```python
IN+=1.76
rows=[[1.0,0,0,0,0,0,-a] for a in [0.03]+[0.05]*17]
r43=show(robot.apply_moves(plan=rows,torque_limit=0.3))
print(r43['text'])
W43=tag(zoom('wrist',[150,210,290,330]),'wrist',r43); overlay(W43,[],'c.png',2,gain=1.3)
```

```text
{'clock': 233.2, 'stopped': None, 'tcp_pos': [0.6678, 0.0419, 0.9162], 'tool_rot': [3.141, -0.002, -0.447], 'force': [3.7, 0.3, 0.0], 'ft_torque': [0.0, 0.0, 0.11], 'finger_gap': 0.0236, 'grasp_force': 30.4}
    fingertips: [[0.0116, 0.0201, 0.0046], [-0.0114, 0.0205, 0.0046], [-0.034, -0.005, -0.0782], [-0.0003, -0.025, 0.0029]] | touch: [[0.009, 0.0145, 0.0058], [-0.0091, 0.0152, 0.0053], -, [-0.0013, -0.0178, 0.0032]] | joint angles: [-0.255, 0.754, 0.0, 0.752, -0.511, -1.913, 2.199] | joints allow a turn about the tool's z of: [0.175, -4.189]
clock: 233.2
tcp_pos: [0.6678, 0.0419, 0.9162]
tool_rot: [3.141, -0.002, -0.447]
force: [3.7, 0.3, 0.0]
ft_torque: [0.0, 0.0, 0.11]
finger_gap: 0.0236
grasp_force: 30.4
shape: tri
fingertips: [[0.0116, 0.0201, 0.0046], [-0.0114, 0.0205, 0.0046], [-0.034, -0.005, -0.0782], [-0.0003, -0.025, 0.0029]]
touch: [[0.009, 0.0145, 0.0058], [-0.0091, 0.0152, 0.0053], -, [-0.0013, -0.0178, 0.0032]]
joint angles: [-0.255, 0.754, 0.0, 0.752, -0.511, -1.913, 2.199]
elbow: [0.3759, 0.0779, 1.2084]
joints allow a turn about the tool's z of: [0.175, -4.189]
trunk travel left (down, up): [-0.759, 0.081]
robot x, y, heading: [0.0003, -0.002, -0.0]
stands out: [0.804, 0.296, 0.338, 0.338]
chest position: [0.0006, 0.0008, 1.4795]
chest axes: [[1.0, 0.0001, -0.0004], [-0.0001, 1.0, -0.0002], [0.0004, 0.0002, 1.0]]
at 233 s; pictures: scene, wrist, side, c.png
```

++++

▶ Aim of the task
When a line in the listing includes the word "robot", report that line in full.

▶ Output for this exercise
r43=show(robot.apply_moves(plan=rows,torque_limit=0.3))
robot x, y, heading: [0.0003, -0.002, -0.0]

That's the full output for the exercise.